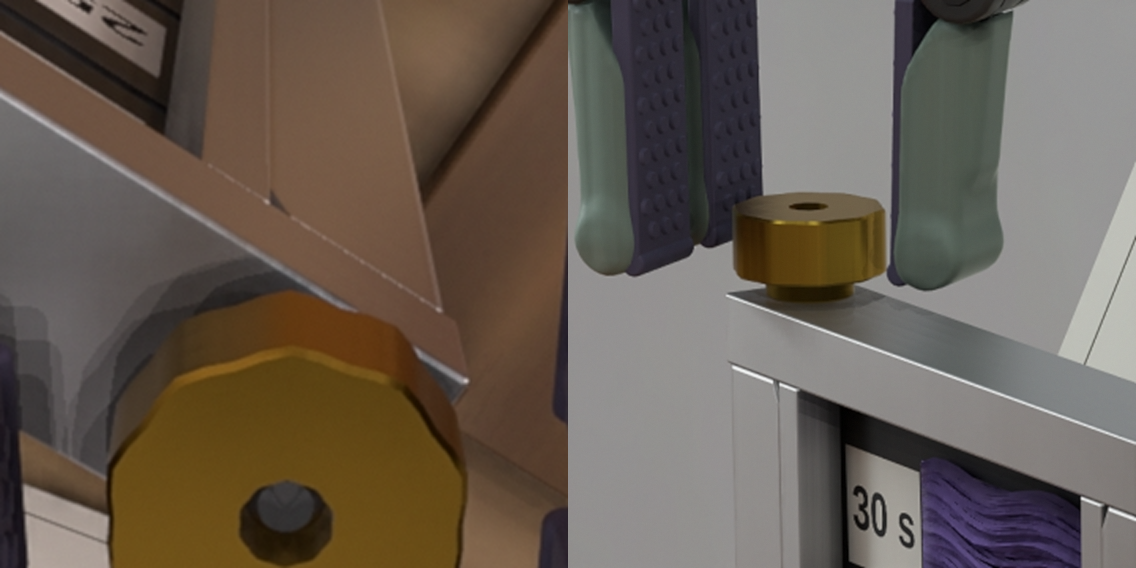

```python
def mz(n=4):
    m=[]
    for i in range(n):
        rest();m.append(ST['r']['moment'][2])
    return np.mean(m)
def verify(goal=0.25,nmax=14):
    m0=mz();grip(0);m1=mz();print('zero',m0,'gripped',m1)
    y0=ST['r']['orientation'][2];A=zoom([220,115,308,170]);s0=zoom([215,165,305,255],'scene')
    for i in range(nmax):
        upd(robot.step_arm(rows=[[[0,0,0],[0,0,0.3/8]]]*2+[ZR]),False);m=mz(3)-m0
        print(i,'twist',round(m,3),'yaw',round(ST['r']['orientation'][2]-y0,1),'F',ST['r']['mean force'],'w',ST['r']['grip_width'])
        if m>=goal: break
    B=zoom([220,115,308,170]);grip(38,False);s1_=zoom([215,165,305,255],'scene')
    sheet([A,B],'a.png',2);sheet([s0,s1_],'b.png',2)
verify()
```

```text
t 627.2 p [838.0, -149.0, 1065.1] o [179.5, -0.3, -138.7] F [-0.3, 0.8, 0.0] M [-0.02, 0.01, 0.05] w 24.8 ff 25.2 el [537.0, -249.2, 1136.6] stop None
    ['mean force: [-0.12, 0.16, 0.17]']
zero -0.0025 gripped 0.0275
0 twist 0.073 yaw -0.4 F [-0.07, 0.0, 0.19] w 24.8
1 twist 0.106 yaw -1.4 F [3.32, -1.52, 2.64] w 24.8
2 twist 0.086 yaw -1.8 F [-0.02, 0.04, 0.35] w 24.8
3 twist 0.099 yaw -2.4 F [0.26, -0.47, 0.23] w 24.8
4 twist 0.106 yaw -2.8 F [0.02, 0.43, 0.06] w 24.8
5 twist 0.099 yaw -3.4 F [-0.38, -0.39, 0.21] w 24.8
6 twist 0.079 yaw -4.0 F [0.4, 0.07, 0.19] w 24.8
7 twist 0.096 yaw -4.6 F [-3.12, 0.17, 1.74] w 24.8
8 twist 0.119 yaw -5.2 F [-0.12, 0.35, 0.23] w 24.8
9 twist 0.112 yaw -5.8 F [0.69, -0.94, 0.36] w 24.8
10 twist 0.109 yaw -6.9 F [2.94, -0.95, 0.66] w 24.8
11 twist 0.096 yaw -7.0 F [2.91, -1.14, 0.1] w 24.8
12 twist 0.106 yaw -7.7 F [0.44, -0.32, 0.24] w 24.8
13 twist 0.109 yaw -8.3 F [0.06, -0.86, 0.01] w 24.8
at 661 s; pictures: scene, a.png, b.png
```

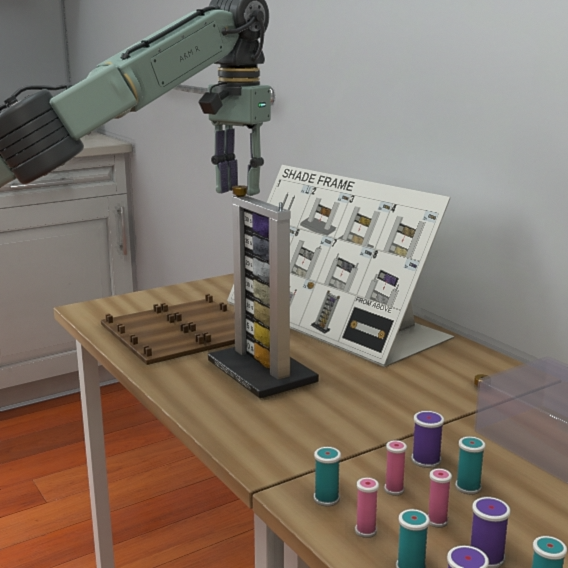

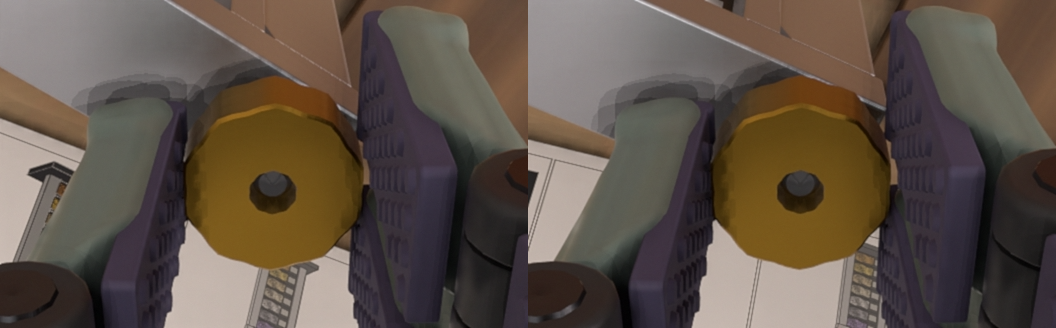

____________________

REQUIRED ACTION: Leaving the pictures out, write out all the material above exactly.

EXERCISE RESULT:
```python
def mz(n=4):
    m=[]
    for i in range(n):
        rest();m.append(ST['r']['moment'][2])
    return np.mean(m)
def verify(goal=0.25,nmax=14):
    m0=mz();grip(0);m1=mz();print('zero',m0,'gripped',m1)
    y0=ST['r']['orientation'][2];A=zoom([220,115,308,170]);s0=zoom([215,165,305,255],'scene')
    for i in range(nmax):
        upd(robot.step_arm(rows=[[[0,0,0],[0,0,0.3/8]]]*2+[ZR]),False);m=mz(3)-m0
        print(i,'twist',round(m,3),'yaw',round(ST['r']['orientation'][2]-y0,1),'F',ST['r']['mean force'],'w',ST['r']['grip_width'])
        if m>=goal: break
    B=zoom([220,115,308,170]);grip(38,False);s1_=zoom([215,165,305,255],'scene')
    sheet([A,B],'a.png',2);sheet([s0,s1_],'b.png',2)
verify()
```

```text
t 627.2 p [838.0, -149.0, 1065.1] o [179.5, -0.3, -138.7] F [-0.3, 0.8, 0.0] M [-0.02, 0.01, 0.05] w 24.8 ff 25.2 el [537.0, -249.2, 1136.6] stop None
    ['mean force: [-0.12, 0.16, 0.17]']
zero -0.0025 gripped 0.0275
0 twist 0.073 yaw -0.4 F [-0.07, 0.0, 0.19] w 24.8
1 twist 0.106 yaw -1.4 F [3.32, -1.52, 2.64] w 24.8
2 twist 0.086 yaw -1.8 F [-0.02, 0.04, 0.35] w 24.8
3 twist 0.099 yaw -2.4 F [0.26, -0.47, 0.23] w 24.8
4 twist 0.106 yaw -2.8 F [0.02, 0.43, 0.06] w 24.8
5 twist 0.099 yaw -3.4 F [-0.38, -0.39, 0.21] w 24.8
6 twist 0.079 yaw -4.0 F [0.4, 0.07, 0.19] w 24.8
7 twist 0.096 yaw -4.6 F [-3.12, 0.17, 1.74] w 24.8
8 twist 0.119 yaw -5.2 F [-0.12, 0.35, 0.23] w 24.8
9 twist 0.112 yaw -5.8 F [0.69, -0.94, 0.36] w 24.8
10 twist 0.109 yaw -6.9 F [2.94, -0.95, 0.66] w 24.8
11 twist 0.096 yaw -7.0 F [2.91, -1.14, 0.1] w 24.8
12 twist 0.106 yaw -7.7 F [0.44, -0.32, 0.24] w 24.8
13 twist 0.109 yaw -8.3 F [0.06, -0.86, 0.01] w 24.8
at 661 s; pictures: scene, a.png, b.png
```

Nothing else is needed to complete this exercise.